Date of Award

Spring 2024

Degree Type



College of Pharmacy

Director of Thesis

Dr. Douglas L. Pittman

Second Reader

Dr. Lydia E. Matesic


Homologous recombination (HR) is a repair pathway for DNA double-stranded breaks. Mutations in HR genes contribute to genomic instability and increase the prevalence of cancer. Exploiting HR deficiency in tumor cells has led to improved synthetic lethality outcomes. RAD51 paralogue protein complexes are known to be involved with HR. Proteomic analysis of RAD51 paralogues reveals a connection to the nuclear paraspeckle. A paraspeckle is a little-known, specialized organelle found in the interchromatin space of the nucleus in mammalian cells. Its three central protein components include SFPQ, NONO, and PSPC1. RAD51D is an HR protein shown previously to interact with SFPQ and NONO. The interaction between PSPC1 and RAD51D, or other HR proteins, however, has yet to be investigated.
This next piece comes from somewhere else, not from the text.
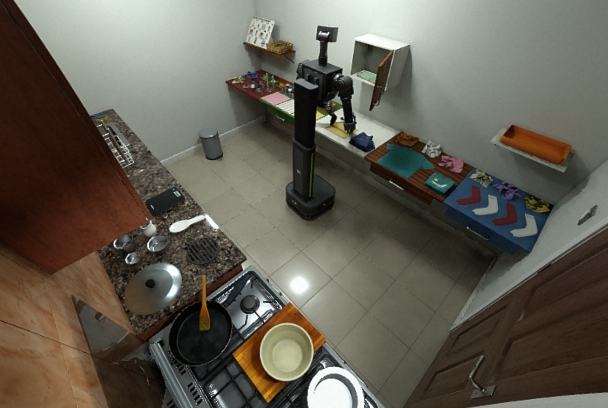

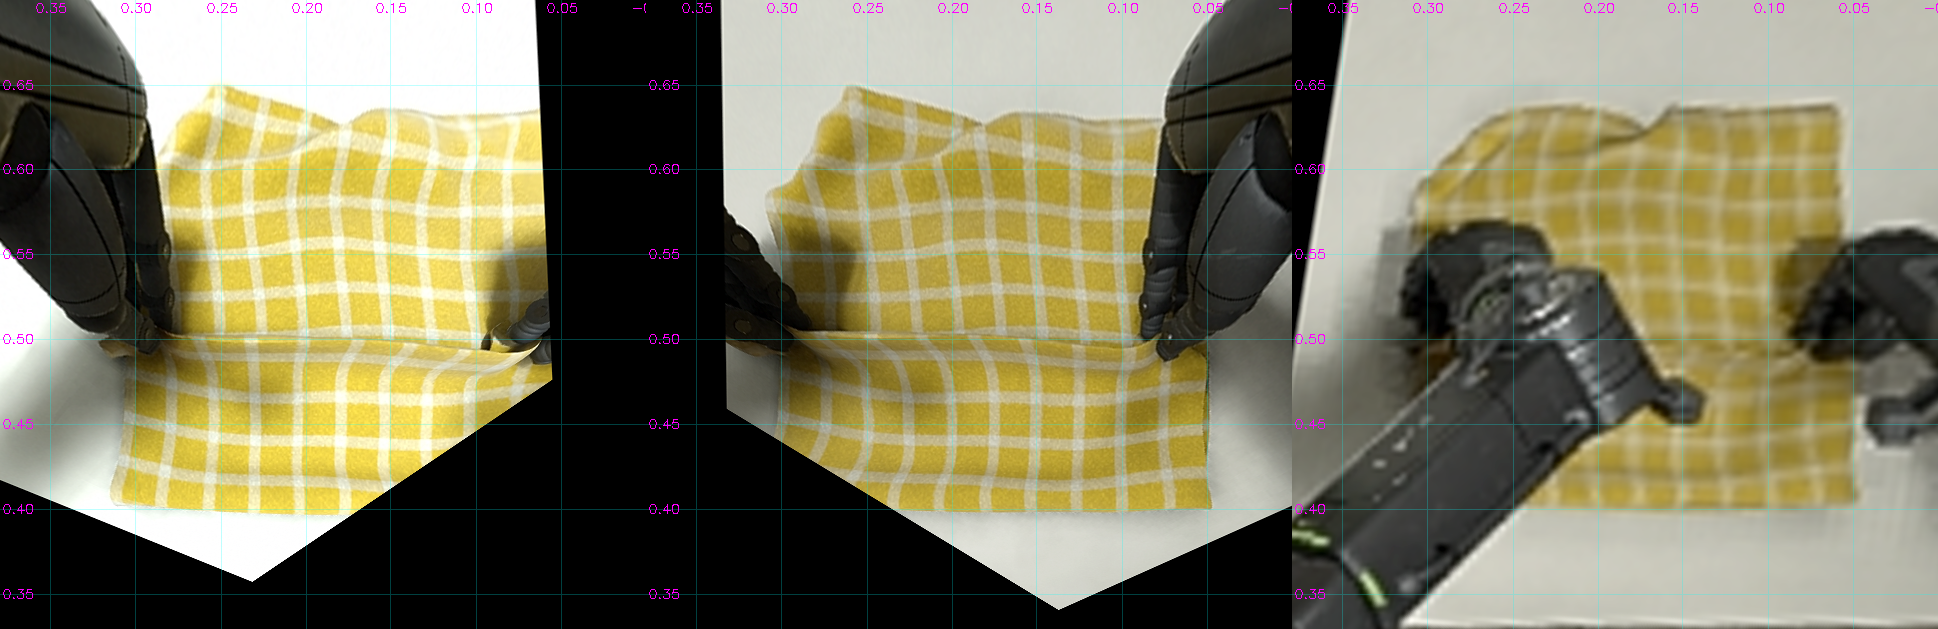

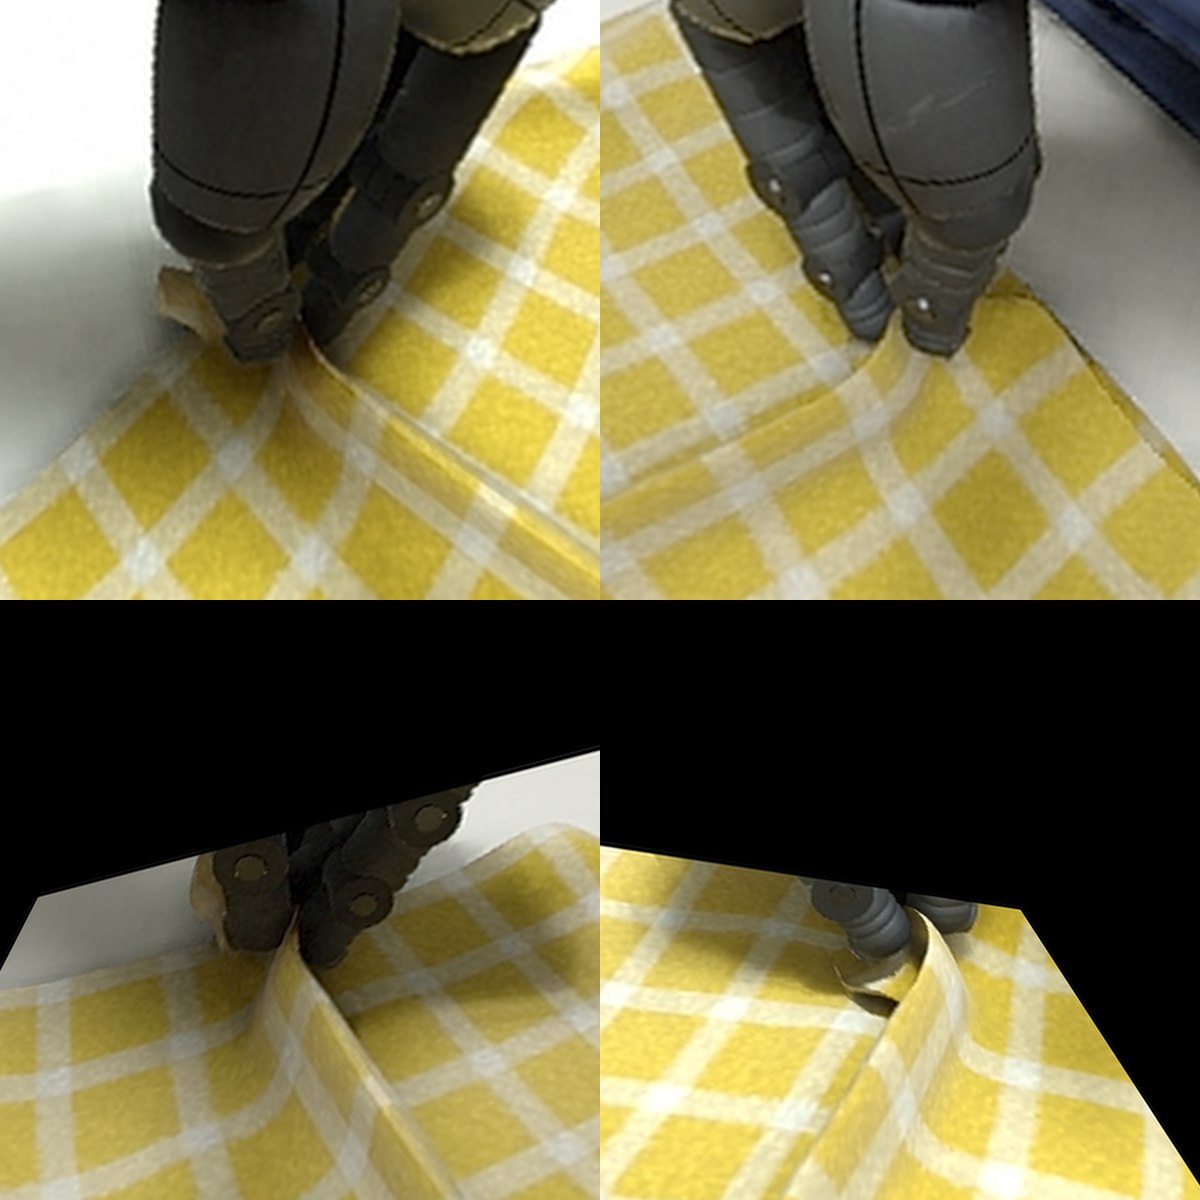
Therefore, this project analyzes the interactions between PSPC1 and three HR proteins, RAD51C, RAD51D, and XRCC2, using the yeast-2-hybrid (Y2H) system. Interactions between PSPC1 and NONO, along with SFPQ, were confirmed in the Y2H system. The results indicate PSPC1 is interacting with RAD51C and potentially XRCC2. Surprisingly, the data indicate that PSPC1 interacts with itself, demonstrating potential PSPC1 homodimerization. In conclusion, the data support the physical interactions between the HR and paraspeckle pathways. Therefore, alterations in genetic expression due to mutations within both pathways may potentially be used as cancer biomarkers and to identify genes for targeted drug therapeutics. Future studies should incorporate allelic variations and alternative splice variants of these genes to continue deciphering their interactions and investigate additional DNA damage repair and response pathways.